Выбрать главу

Вот село, прикрытое этой надёжной стеной, и сохранилось с тех давних времён. Даже Слобода, где поселились первые стрельцы, военные люди, сохранила своё название. Сотни раз перестроенная, она и посейчас в селе стоит особняком, со своими кирпичными и деревянными домиками, точно собранными под одно крыло.

Мать рассказывала Евгению, что позднее, когда Осиновый Куст разросся и ему был предоставлен статус города, здесь проводились шумные осенние ярмарки на площади перед собором, куда съезжались с округи тысячи скрипучих телег и упирались в небо оглоблями. Она была натурой поэтической, его мать, и в этом рассказе жила её взволнованная, страстная душа, но это Евгений понял позже, уже похоронив её, став взрослым. Ушла мать из жизни, а вот рассказы её и сейчас в воображении обретают плоть, и кажется, перед глазами колышется многотысячная разноголосая толпа ярмарки, стоят у дощатой, отбелённой волнами пристани, гружённые лесом и зерном деревянные суда.

Ниже по течению был другой городок, где Пётр Первый строил корабли, основал металлургические заводы. Вот туда поставлял свою продукцию крепостной городишко, из его леса вытёсывались высокие мачты, а всякая негодная древесина шла в доменные печи, чтоб воплотиться потом в звонких якорных цепях и на пауков похожих якорях, в пушках с лилово-чёрными толстыми стволами, чьи шипящие ядра наверняка крушили стены Азова.

Позже, уже при Екатерине, рассказывала мать, когда приводилось в порядок административное деление, Осиновый Куст статус города утратил, стал называться селом, но традиций своих не растерял, шумные ярмарки и базары проводились почти до тридцатых годов нашего века, и торговая эта направленность наложила свой отпечаток на архитектуру села. В угоду Господу Богу за успехи в торговле сооружали сельские купцы на свои щедрые капиталы церкви, и они с высоких холмов упирались золотистыми маковками в голубизну неба. Сейчас даже удивительно, что в таком небольшом селе был собор и четыре церкви.
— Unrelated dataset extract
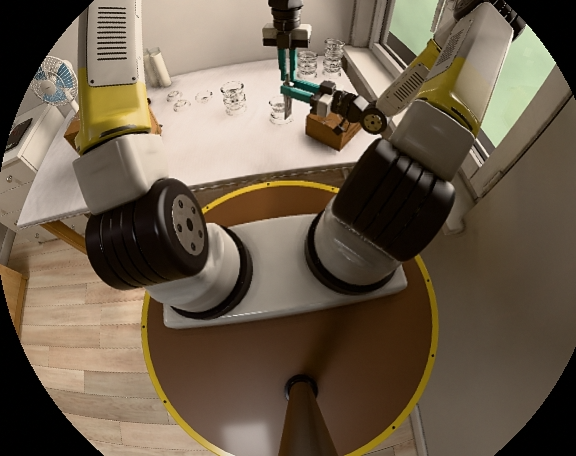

Мать рассказывала и о бурных годах революции. Один рассказ и посейчас жил в памяти Евгения Ивановича – о Дикаре, буйном матросе-балтийце, нагрянувшем в село в начале восемнадцатого. Был он уроженцем Осинового Куста, но, как часто бывает, до флота его никто не запомнил, жил, как все его сверстники в бедных семьях – в нужде и заботе, с трудом одолев три класса церковно-приходской школы.
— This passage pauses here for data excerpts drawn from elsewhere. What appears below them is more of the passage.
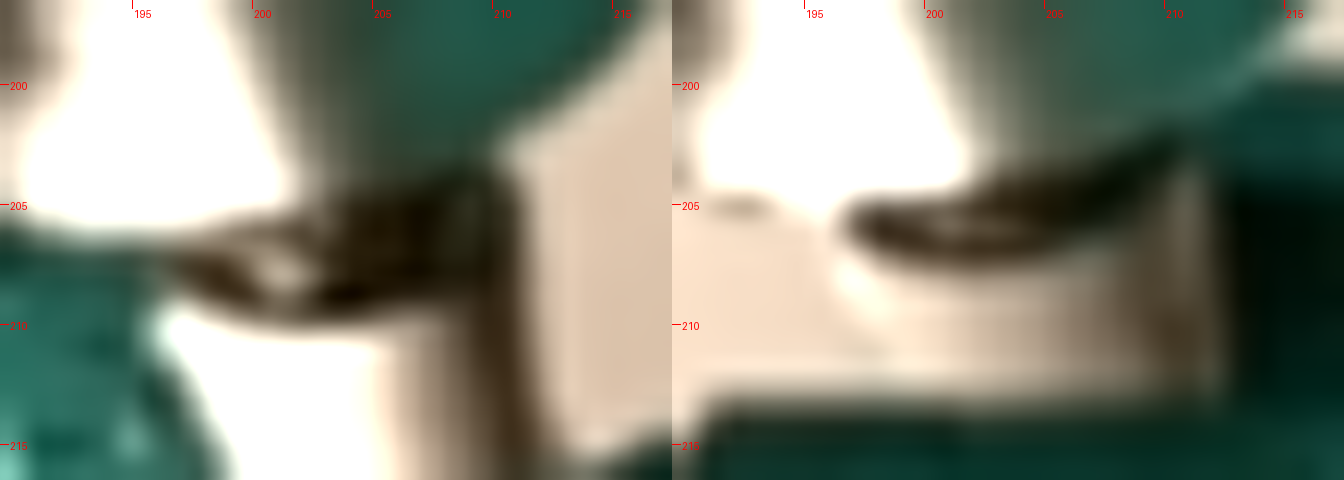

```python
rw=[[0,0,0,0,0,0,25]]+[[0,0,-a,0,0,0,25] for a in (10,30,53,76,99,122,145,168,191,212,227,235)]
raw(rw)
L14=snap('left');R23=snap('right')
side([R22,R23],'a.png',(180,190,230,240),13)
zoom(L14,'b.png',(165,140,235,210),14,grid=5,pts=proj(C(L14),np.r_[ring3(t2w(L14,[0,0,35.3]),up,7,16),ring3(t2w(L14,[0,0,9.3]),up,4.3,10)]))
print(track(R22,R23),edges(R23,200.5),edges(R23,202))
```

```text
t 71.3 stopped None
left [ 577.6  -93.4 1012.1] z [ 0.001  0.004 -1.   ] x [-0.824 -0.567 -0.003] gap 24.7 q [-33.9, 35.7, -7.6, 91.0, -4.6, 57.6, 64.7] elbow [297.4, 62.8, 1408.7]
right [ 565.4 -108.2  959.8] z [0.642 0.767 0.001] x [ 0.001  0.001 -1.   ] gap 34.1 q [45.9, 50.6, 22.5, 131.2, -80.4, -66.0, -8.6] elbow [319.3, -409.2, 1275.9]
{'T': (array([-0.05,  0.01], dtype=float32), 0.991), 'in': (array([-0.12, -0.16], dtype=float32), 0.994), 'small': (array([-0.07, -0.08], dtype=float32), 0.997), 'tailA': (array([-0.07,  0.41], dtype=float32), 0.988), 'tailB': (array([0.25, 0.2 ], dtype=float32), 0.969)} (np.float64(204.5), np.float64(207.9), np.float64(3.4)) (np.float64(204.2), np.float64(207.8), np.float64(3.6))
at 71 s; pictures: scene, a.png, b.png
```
Но вот возвращение его запомнили все сельчане. Чернобровый, с кустистыми волосами, розовощёкий моряк-крепыш появился в волисполкоме в зимний день. Удивлённому и сильно испуганному председателю приказал собрать митинг.

– Да о чём митинговать? – спросил председатель. – Только недавно колготили народ…

– Серость ты лесная, – сказал Дикарь (впрочем, его пока звали по фамилии – Попов, это прозвище за ним после закрепится), живёшь, как крот в подземелье, ничего не знаешь. Ты слыхал, какие в Питере весёлые дела были? Конец буржуям приходит, а у тебя тут псиной воняет, в селе пять церквей перезвон малиновый устраивают. Небось и дома иконостас целый в переднем углу? Ну, признайся?

Председатель засмущался, пожелтевшими от табака пальцами тронул усы, начал покряхтывать.

– Да как тебе… вам… – засипел он, – баба, курва мокрохвостая…

– Кто в доме хозяин, – спросил напористо Попов, точно за рубаху затряс, – ты или курица?

– Хозяин, известное дело, тот, кто штаны на пупке носит, – засмеялся председатель.

– Вот, знаешь, а порядка наладить не можешь. Баба у него, вишь, штанами руководит! Чтоб не было такого, понял, иначе штаны на заднице не удержишь…

Моргал глазами председатель, от волнения шарил по карманам, точно потерял чего, а Попов продолжал:

– Митинг ныне соберёшь. О текущем моменте будем гутарить…

– Дикарь какой-то, – хмыкнул председатель. Но митинг собрал. С той поры к матросу кличка и прилепилась – Дикарь.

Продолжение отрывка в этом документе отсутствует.